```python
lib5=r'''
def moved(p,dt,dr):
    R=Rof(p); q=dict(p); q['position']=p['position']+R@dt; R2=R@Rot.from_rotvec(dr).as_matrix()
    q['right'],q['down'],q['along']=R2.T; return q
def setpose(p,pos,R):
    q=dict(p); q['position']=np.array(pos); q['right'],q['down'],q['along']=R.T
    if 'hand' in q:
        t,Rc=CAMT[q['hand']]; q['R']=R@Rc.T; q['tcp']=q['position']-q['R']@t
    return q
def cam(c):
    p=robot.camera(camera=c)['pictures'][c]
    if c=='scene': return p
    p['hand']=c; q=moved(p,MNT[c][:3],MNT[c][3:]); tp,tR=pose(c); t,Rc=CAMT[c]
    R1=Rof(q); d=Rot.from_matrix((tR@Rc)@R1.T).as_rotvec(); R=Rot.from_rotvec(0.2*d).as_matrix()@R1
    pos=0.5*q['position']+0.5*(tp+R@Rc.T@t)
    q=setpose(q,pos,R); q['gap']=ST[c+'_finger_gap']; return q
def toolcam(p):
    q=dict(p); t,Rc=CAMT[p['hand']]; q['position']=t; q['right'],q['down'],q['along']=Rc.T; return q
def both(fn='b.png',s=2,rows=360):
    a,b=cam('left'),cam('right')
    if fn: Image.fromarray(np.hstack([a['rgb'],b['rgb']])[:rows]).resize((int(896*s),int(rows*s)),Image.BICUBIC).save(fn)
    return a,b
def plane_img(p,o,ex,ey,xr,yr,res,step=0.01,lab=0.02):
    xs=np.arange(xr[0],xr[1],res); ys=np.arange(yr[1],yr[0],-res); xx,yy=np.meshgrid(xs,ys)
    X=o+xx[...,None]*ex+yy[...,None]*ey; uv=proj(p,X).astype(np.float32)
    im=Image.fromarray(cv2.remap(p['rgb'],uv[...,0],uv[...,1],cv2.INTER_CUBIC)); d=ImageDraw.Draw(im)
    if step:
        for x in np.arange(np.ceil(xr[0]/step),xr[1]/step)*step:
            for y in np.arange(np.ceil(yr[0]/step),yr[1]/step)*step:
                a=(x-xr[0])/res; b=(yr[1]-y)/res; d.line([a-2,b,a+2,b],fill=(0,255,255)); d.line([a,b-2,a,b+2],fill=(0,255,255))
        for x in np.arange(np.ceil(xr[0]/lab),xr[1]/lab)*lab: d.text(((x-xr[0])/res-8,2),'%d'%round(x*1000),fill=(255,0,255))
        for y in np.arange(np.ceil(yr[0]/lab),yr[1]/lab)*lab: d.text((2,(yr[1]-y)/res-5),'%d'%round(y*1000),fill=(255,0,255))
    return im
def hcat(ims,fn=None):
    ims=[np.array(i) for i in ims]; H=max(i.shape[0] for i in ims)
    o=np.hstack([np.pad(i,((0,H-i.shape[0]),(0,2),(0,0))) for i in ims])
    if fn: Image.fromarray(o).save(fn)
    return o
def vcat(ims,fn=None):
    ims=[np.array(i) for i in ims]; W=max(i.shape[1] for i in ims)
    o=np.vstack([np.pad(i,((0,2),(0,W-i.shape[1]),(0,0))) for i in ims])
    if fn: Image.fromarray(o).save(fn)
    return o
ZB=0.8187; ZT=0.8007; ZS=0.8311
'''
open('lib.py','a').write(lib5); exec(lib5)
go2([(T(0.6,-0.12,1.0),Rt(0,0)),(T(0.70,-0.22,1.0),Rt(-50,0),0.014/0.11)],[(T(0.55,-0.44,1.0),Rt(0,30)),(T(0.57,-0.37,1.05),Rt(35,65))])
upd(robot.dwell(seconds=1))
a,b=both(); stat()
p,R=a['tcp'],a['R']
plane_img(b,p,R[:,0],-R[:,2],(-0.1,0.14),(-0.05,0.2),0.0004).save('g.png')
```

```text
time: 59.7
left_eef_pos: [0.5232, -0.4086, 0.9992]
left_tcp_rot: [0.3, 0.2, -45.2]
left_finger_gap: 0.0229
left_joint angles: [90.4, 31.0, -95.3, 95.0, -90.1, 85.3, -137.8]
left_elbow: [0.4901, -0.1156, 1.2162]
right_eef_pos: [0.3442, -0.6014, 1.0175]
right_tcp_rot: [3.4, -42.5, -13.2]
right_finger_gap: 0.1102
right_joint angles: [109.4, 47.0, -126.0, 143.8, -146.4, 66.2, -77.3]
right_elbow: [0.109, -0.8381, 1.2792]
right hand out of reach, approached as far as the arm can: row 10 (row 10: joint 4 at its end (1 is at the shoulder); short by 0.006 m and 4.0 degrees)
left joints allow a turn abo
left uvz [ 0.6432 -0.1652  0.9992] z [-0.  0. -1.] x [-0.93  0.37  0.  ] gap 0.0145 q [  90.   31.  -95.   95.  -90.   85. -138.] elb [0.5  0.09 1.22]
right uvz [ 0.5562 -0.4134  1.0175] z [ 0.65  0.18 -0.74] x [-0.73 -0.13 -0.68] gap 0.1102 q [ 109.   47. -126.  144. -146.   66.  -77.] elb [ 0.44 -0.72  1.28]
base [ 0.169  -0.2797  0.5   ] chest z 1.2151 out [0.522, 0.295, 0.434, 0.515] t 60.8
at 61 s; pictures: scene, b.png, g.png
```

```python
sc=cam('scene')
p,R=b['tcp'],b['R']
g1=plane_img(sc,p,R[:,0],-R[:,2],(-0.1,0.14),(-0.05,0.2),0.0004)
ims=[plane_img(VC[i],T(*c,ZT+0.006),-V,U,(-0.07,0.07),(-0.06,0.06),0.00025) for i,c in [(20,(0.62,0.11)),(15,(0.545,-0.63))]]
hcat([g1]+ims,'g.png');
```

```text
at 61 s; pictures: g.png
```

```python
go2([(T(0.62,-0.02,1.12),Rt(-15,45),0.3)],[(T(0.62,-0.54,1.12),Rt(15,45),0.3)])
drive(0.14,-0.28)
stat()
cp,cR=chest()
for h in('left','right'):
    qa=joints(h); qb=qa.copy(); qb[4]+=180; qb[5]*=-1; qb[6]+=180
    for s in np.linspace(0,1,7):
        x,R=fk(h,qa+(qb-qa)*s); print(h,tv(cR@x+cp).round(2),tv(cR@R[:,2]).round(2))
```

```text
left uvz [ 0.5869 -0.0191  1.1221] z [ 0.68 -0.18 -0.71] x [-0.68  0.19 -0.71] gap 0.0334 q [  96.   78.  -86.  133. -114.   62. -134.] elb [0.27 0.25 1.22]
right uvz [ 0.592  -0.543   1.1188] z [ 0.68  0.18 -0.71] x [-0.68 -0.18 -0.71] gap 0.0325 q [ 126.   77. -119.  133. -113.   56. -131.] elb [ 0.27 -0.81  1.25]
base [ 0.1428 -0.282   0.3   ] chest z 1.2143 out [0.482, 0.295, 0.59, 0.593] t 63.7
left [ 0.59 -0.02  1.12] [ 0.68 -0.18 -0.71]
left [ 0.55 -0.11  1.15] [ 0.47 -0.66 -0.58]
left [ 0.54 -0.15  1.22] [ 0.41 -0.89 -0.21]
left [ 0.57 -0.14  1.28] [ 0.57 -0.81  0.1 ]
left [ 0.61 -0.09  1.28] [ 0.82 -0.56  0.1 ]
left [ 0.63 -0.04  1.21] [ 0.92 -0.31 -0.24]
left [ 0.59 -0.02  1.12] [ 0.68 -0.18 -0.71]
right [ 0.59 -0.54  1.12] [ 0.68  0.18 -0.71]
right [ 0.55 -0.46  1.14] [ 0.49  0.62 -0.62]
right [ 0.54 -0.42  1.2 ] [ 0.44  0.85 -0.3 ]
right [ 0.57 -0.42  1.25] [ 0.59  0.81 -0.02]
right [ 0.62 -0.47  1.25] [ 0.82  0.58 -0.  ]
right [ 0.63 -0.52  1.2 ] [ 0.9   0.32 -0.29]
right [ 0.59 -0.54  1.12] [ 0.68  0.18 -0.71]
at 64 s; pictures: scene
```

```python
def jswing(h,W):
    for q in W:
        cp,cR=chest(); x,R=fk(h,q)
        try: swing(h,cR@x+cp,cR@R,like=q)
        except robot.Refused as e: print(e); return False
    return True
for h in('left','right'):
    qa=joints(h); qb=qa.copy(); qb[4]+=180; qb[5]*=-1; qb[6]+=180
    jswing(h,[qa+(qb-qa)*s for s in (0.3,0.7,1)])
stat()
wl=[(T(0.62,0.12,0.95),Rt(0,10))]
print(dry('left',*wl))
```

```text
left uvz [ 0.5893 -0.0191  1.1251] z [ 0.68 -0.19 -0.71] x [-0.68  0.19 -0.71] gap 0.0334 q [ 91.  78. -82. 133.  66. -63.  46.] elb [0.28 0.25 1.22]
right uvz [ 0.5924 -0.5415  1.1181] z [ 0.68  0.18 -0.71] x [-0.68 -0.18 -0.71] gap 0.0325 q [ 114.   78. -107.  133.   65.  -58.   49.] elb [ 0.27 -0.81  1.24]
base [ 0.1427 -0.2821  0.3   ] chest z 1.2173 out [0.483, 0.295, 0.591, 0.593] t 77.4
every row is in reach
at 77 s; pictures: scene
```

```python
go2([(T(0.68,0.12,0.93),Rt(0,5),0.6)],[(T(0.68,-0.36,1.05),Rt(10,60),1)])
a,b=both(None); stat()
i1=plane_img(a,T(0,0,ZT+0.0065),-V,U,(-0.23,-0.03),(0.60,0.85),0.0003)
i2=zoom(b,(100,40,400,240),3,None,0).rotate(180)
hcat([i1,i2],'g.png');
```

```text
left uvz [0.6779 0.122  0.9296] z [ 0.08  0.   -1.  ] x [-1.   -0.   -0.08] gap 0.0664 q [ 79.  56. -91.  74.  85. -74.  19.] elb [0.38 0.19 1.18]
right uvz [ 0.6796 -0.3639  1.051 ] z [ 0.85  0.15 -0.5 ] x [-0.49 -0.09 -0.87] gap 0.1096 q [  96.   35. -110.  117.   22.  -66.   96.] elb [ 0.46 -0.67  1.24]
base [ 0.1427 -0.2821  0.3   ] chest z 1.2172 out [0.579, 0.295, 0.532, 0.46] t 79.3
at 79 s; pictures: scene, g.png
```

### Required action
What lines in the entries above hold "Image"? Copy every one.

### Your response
    if fn: Image.fromarray(np.hstack([a['rgb'],b['rgb']])[:rows]).resize((int(896*s),int(rows*s)),Image.BICUBIC).save(fn)
    im=Image.fromarray(cv2.remap(p['rgb'],uv[...,0],uv[...,1],cv2.INTER_CUBIC)); d=ImageDraw.Draw(im)
    if fn: Image.fromarray(o).save(fn)
    if fn: Image.fromarray(o).save(fn)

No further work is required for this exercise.